米MastercardがマーケットプレイスのNFT決済に対応

2022/06/10

クレジットカード大手の米Mastercard(マスターカード)は6月9日、Web3.0に決済ネットワークを導入し、複数のNFTマーケットプレイスでの決済に同社のクレジットカードやデビットカードが使用できるようになったと発表した。暗号資産を購入せずに直接NFTを買うことができる。

NFTの購入プロセスをより簡単で安全にし、NFTのクリエーターの潜在的な顧客層拡大が目的。NFT関連事業会社のImmutable X やNFT販売企業のCandy Digital、香港のブロックチェーン企業Animoca Brands(アニモカブランズ)傘下のNFTゲーム「The Sandbox」、NFTマーケットプレイスのNifty Gateway、Web3.0インフラプロバイダーのMoonPayなどと共同で実施する。

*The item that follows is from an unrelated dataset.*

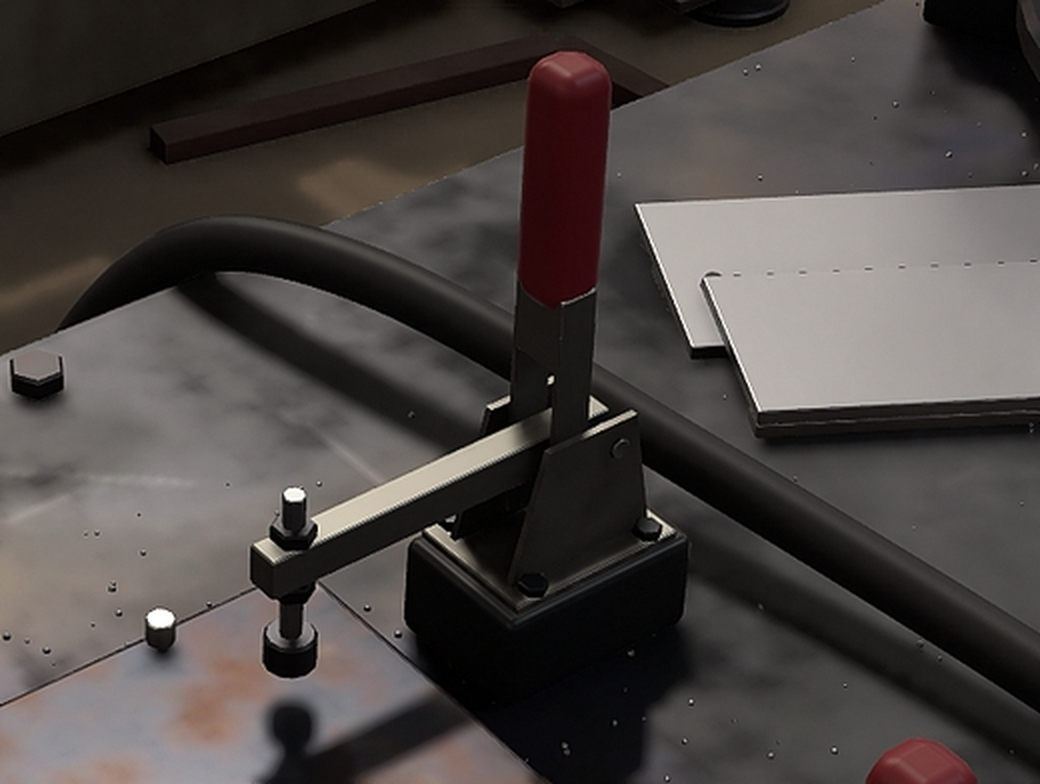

Mastercardが40カ国の3万5000人以上を対象に行った調査結果によると、回答者の45%がNFTの購入経験がある、もしくは購入を検討していると回答。また約半数が、NFTの購入手段や日常の買い物での暗号資産での支払いなど、決済により柔軟性を求めていることがわかったという。

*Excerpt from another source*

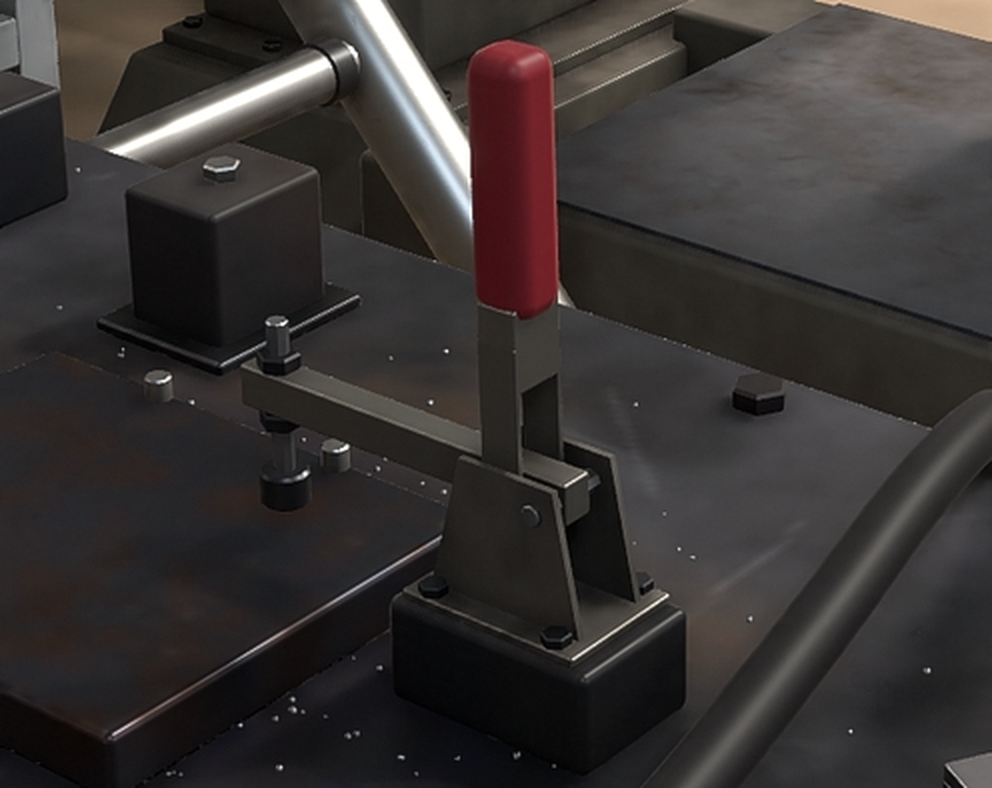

NFT購入時の使用でも、店舗やオンラインでの使用時を同様のセキュリティーツールを使用。商品の安全性の向上とともに、ユーザーデータを保護する。Mastercardは「Mastercardカードは世界には29億枚発行されている。この対応により、NFTのエコシステムに大きな影響を与える可能性がある」と述べている。

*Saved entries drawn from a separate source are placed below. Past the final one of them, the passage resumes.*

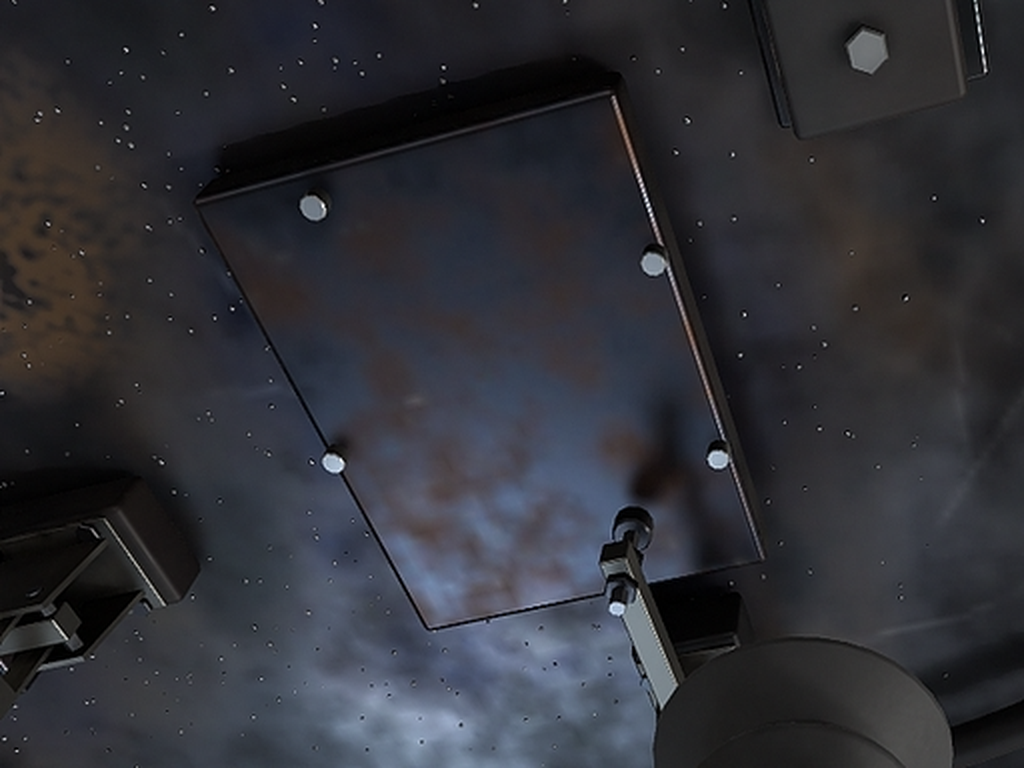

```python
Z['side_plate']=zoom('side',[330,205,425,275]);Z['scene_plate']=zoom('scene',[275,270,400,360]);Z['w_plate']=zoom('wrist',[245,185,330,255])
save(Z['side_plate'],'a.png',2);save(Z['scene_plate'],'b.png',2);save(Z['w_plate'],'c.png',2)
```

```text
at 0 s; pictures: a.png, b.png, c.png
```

Mastercardは2021年以降、暗号資産やNFTなどのデジタル資産関連の取り組みを拡大させており、同年9月には初のNFTを発行。また1月には大手暗号資産交換所の米コインベースと提携し、コインベースが21年10月に立ち上げを発表したNFTマーケットプレイス「CoinbaseNFT」での支払いに、クレジットカード決済の導入を目指すと公表していた。4月には社名やロゴ、「PRICELESS」のキャッチコピーなどを含むメタバース関連の商標15件を申請。Web3.0やメタバース業界に進出する準備とみられていた

競合では、Visa(ビザ)は人気NFTコレクションの「Crypto Punks」の購入や、アートや音楽、映画などの小規模事業者のNFTで事業拡大するために資金や専門知識などを提供し支援する「Visa Creator Program」の提供などを行っている。またAmerican Express(アメリカン・エキスプレス)は3月に商標登録を申請し、NFTマーケットプレイスや暗号資産サービスの提供のほか、メタバースでの旅行代理店サービスやエンターテインメントのコンシェルジュサービスを計画していることが明らかになっている。